Era companhia melhor do que o ex-marido. Não sentia a ausência do filho. As brincadeiras da gatinha a divertiam.
O filho engravidou uma jovem. Casou-se. Pediu à mãe para morar com ela. Suely abriu as portas para a nora.
Deram-se bem, conversavam bastante. No colo de Suely, a gatinha. A nora era boa companhia. A gatinha era melhor. Humanos falam demais.
Nasceu a criança, os meses passaram. Um dia o neném adoeceu. O médico disse que ele era alérgico a pelo de gato.
O filho chegou em casa, depois da consulta, e deu um ultimato à mãe:
- Bruninho é alérgico a pelo de gato. A senhora escolhe: seu neto ou o gato. Se ficar com o gato, vamos sair daqui e iremos para a casa da mãe da Isadora.
Suely olhou para a gatinha, para o neto e, sem titubear: “A gatinha fica. Até morrer, eu ou ela, ficaremos juntas”.

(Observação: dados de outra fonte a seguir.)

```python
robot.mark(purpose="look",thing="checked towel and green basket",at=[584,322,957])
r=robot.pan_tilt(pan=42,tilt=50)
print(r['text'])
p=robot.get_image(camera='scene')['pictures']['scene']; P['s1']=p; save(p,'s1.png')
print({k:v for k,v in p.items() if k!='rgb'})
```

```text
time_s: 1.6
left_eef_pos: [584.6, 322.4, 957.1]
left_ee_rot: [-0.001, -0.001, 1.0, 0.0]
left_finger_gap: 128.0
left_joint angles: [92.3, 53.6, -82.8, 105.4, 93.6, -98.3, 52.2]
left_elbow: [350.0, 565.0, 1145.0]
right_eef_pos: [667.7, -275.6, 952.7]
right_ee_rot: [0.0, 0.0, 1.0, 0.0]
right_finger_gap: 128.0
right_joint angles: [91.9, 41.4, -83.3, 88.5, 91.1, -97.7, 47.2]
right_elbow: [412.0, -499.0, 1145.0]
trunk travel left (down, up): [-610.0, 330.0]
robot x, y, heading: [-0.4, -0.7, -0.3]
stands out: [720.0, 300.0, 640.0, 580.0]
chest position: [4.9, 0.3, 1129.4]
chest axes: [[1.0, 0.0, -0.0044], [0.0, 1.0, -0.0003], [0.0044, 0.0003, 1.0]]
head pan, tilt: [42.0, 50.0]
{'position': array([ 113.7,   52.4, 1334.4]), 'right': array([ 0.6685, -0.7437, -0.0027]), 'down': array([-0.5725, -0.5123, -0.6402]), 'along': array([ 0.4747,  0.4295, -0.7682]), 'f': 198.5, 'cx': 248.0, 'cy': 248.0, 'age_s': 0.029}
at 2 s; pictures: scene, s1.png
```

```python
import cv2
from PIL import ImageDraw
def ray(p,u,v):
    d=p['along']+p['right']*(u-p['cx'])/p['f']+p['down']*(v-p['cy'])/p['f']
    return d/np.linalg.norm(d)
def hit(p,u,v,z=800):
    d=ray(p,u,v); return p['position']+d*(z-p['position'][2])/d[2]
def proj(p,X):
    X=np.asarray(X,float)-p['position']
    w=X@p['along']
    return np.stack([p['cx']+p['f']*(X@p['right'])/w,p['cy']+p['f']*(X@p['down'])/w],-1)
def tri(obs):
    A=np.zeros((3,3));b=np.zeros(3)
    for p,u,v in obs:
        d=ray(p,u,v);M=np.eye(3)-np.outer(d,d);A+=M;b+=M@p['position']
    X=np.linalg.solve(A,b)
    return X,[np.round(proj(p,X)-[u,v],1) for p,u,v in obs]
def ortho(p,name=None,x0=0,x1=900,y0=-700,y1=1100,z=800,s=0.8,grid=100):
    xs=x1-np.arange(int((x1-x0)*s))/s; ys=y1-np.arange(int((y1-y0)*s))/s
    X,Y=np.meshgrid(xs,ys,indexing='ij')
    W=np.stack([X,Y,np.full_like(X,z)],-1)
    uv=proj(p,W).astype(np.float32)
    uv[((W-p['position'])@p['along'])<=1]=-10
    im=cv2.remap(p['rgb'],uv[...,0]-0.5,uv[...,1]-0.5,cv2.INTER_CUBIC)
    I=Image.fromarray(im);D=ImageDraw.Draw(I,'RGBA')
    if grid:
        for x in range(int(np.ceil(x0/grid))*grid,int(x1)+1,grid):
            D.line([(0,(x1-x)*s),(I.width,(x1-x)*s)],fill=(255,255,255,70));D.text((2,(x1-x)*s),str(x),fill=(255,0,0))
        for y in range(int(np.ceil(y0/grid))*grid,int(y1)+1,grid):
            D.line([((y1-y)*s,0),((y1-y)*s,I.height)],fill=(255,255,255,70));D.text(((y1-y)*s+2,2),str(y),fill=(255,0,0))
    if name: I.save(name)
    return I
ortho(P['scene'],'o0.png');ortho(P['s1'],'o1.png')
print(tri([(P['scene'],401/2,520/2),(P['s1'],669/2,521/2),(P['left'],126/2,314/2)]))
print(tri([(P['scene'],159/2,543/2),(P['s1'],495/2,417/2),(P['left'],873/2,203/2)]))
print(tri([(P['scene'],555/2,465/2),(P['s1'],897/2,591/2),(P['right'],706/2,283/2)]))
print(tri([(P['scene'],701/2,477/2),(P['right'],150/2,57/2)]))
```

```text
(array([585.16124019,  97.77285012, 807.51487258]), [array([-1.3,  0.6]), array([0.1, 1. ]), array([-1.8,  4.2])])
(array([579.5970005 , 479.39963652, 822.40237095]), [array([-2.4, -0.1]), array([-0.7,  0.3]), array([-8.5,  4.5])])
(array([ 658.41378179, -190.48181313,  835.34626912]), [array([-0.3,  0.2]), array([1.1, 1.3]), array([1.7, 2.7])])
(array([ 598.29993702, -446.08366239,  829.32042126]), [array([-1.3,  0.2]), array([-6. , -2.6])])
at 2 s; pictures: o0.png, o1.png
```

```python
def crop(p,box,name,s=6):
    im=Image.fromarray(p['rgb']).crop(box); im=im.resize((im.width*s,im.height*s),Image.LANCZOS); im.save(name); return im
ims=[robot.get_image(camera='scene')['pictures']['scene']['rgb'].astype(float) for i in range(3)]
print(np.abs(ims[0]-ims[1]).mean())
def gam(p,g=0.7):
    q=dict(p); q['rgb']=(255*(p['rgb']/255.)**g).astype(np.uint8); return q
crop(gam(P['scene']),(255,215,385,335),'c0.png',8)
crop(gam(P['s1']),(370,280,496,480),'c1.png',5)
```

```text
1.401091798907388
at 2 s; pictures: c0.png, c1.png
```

quinta-feira, maio 05, 2011

SACI

- O que houve com o Saci?
- O Borges encheu ele de porrada.
- Não são amigos?
- Quantas vezes você escutou o Saci falando sobre a putaria da TV? As meninas dão à vontade porque a TV mostra como comportamento natural. Hoje, há mais homossexuais porque as novelas estão cheias de gays. Filhos não respeitam pais por causa da TV.
- E o Borges se importou com isso? O Saci fala essas merdas a vida toda.
- Com que ator da TV o Saci se parece?
- Lembra de longe o Lázaro Ramos. Ele ficava na bronca quando mencionávamos isso.
- Ele sempre se achou parecido com o Denzel Washington. Mas, agora, o Lázaro Ramos está fazendo papel de pegador em uma novela.
- Eu vi. É o novo José Mayer.
- O Saci acredita que a TV influencia todo mundo. Se faz mulheres darem à vontade, faz também mulheres darem pra ele, que, agora, está se achando igual ao Lázaro Ramos.
- Já estou entendendo o motivo das porradas que levou.
- Primeiro ele foi pra cima da Natália. Aquela mulatona da padaria. Se deu bem.
- Que isso?
- Depois parou a irmã do Pavio, disse que sempre a desejou e que era para ela acompanhá-lo até o apartamento dele. Ela foi.
- Ela não é noiva?
- O cara pirou. Começou a achar que era o Lázaro. Aí foi pra cima da mulher do Borges, a Neusa. Ele sempre teve um tesão louco nela. Desde a escola.
- Peraí, ele pegou e o Borges deu-lhe umas porradas?
- Nada, ele chegou na Neusa e disse que aquele era o dia de sorte dela, chamou-a pra fazer um amorzinho gostoso. Ela riu, depois foi se enfurecendo, pegou o celular e chamou o Borges.
- Por que o Saci não se mandou?
- Ele disse que ela estava fazendo charme, não estava ligando pra ninguém e que ele daria a chance de ela ter uma tarde de amor. O Borges chegou e arrebentou com ele. Só não matou porque separaram.
- Ele está todo estropiado. Estive com ele.
- Vai piorar. A irmã do Pavio não aceitou a bossa do cara da novela de dar uma bimbada e sair fora. Discretamente, por causa do noivo, falou com o Pavio.
- E o Pavio?
- O Pavio ficou um tempo com a Natália. Romance turbulento. Cheio de idas e vindas. A irmã contou que o Saci pegou o ex-amor dele.
- Como ela soube?
- O Saci não seguiu o roteiro. Lázaro Ramos, na novela, papa e manda a papada pra casa. O Saci gosta de conversar, contar vantagem, falou com a irmã do Pavio que havia traçado a Natália e também para ela não daria uma segunda oportunidade.
- O Saci?
- Está tranquilo. A Neusa foi só um acidente. Segundo ele, ela quer ser dele. Só tem medo do Borges. Um dia ele volta a ela. Por enquanto, há muitas mulheres para comer.
- Você não vai avisá-lo?
- Não. Ele morrerá feliz, sem perceber. Sentirá dor quando estiver sendo incinerado pelo Pavio. O cara é mau. Mas, mesmo destroçado, nunca vi o Saci tão confiante, feliz. Desencarnará artista.